Le garanzie che la Compañia dà in merito al rispetto delle norme statali e provinciali appaiono però strumentali: le leggi (e i poteri che le creano) sembrano essere qualcosa da chiamare in causa e a cui fare riferimento solo quando vi è la necessità di deresponsabilizzarsi, di non ledere i propri interessi, come nel caso appena ricordato; sono invece qualcosa da cui allontanarsi quando richiamano ad una chiara responsabilità, come nel pagamento delle imposte sulla proprietà.
Emblematica, in questo senso, la vicenda che nel 1997 ha coinvolto il piccolo comune di El Maitén, nel dipartimento di Cushamen, con i suoi circa 4mila abitanti e con una estensione di 60 mila ettari di cui poco meno di 48 mila in mano al Gruppo di Treviso.

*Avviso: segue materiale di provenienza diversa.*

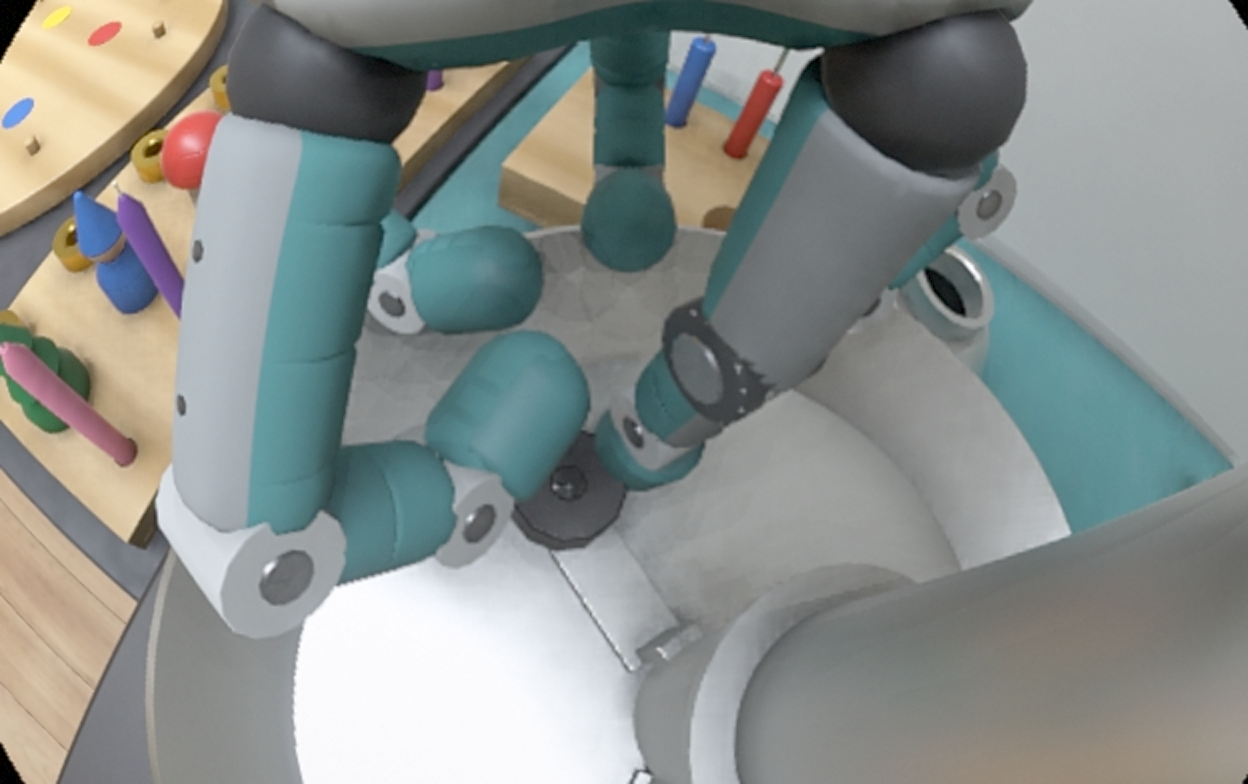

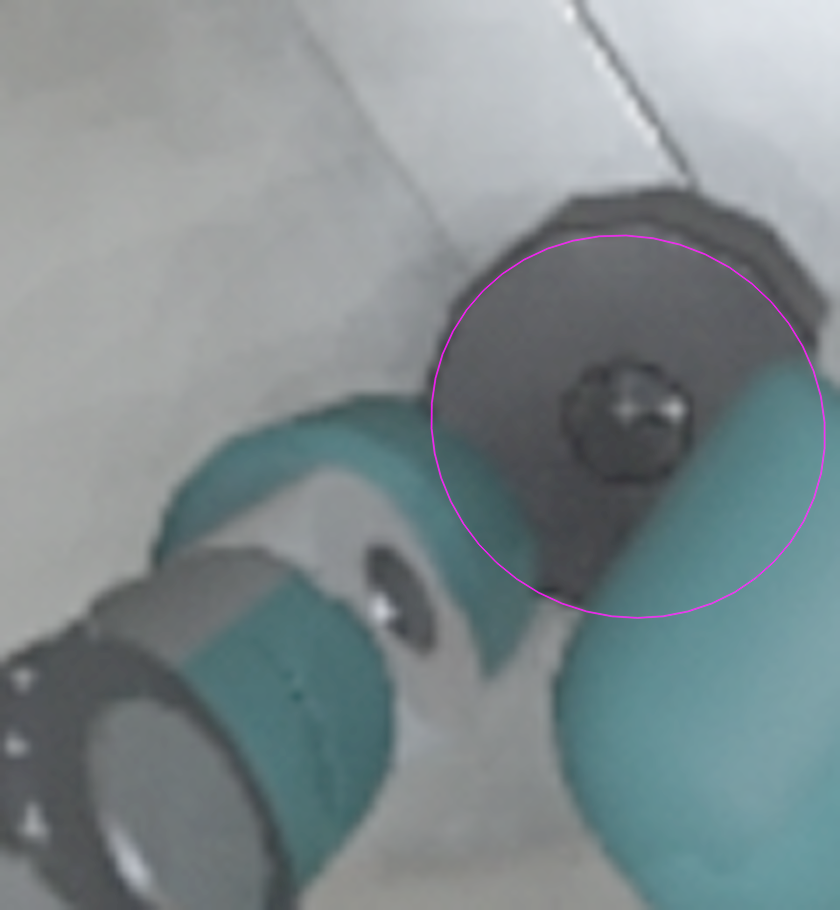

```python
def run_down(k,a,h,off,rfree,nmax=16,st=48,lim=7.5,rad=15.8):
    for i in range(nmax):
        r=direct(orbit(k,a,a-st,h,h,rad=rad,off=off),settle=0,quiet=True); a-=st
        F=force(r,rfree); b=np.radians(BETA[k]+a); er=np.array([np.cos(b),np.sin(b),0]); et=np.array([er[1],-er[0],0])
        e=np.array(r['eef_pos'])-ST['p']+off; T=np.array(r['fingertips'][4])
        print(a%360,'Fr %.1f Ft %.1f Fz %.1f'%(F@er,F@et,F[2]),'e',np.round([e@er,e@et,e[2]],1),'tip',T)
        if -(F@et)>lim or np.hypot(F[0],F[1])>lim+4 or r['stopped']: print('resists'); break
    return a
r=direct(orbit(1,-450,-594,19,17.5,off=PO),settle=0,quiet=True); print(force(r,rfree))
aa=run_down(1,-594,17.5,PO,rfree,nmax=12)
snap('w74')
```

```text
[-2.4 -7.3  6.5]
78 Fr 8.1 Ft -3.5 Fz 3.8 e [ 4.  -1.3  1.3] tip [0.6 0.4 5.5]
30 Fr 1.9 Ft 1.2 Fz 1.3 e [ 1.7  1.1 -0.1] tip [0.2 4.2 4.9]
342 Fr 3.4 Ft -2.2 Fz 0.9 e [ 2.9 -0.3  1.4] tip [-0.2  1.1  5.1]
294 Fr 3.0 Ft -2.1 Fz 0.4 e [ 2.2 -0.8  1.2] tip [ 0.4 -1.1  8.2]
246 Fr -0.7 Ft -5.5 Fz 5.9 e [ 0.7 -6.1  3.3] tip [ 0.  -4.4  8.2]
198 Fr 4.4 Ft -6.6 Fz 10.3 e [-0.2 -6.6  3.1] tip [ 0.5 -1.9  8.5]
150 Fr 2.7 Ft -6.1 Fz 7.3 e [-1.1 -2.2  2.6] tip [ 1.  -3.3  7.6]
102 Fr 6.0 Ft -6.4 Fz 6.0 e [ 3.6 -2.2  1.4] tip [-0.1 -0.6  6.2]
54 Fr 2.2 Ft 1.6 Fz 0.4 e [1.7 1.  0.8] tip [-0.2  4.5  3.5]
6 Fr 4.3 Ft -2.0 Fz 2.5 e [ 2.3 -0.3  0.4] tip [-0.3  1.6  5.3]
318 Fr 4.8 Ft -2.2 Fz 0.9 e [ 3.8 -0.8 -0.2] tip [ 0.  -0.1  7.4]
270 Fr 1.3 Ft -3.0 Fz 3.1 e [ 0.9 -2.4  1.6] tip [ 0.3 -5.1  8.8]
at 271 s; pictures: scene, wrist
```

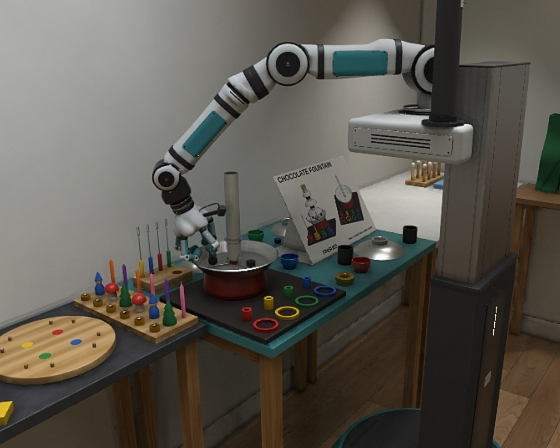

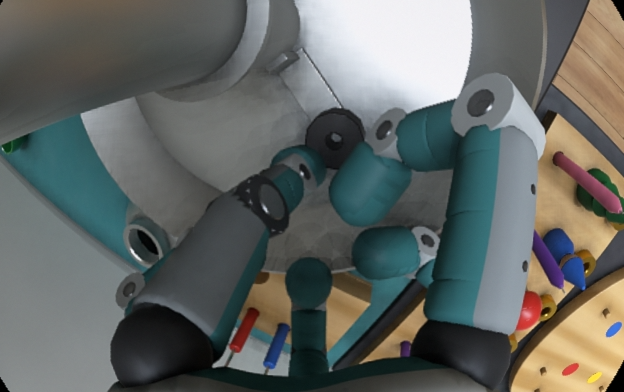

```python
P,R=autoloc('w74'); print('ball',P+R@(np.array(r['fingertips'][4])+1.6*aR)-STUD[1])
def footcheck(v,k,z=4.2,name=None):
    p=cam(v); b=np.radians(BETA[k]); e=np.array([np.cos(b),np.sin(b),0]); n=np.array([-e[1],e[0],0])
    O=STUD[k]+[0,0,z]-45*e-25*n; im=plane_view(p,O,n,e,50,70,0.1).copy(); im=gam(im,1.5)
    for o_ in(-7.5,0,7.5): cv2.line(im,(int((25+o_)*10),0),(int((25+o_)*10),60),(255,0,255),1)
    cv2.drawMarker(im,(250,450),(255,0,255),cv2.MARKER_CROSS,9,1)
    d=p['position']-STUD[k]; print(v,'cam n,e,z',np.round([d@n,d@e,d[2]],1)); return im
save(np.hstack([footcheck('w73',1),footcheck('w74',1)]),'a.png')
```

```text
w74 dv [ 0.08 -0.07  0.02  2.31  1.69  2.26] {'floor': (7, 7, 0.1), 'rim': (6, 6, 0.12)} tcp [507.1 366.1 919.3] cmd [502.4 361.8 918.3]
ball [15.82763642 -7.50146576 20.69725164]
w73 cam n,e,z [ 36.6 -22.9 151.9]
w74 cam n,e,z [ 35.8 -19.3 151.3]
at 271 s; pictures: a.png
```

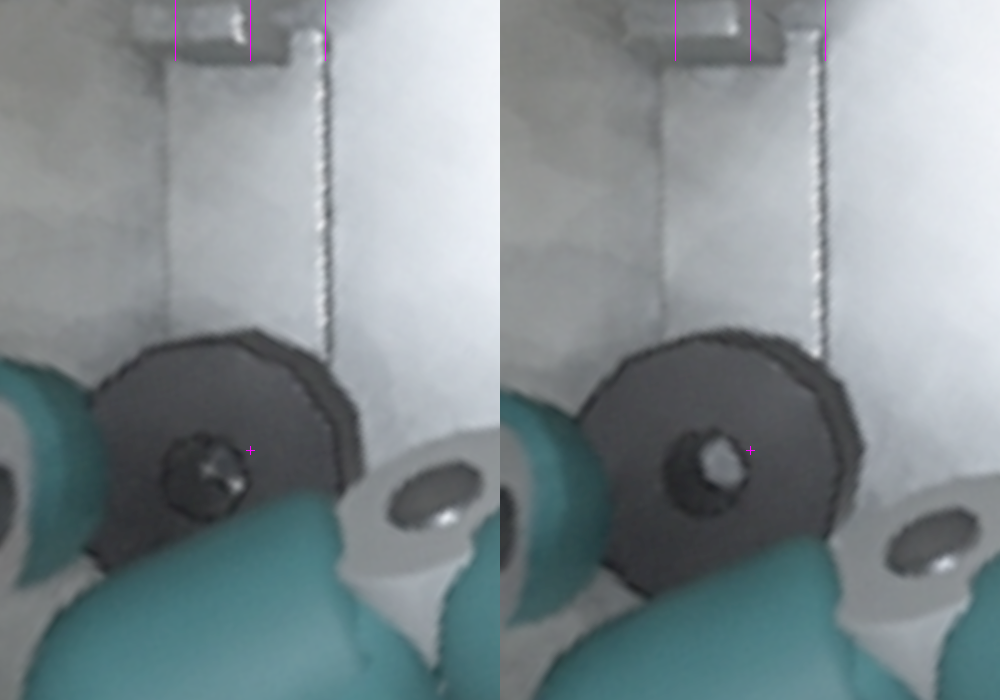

Con un’ordinanza approvata nel gennaio di quell’anno l’amministrazione comunale ha deciso di aumentare l’imposta a chi possiede più di 2.550 ettari di terra. I Benetton, secondo quanto riportato dal “Clarin”, non hanno però ritenuto appropriato tale aumento omettendo quindi di pagare la differenza dovuta, circa 10 mila pesos, e proponendo di versarla sotto forma di donazione. La municipalità ha rifiutato la loro proposta, considerandola un’infrazione alla tassazione sul patrimonio fondiario, ma i Benetton – ha continuato ancora il “Clarin” – non hanno voluto sentire ragioni. L’amministratore di El Maitén, Miguel Guajardo, a quel punto ha deciso di rimettere la controversia nella mani del Tribunale di Esquel e, così, a metà gennaio del 1998 l’impresa veneta ha riconosciuto per la prima volta il debito e, contestualmente, ha promesso di saldarlo. La causa si è risolta nel febbraio dello stesso anno quando, a seguito della sentenza, gli imprenditori italiani si sono trovati costretti a pagare 100 mila pesos al comune di El Maitén come arretrati e, per di più, a titolo risarcitorio.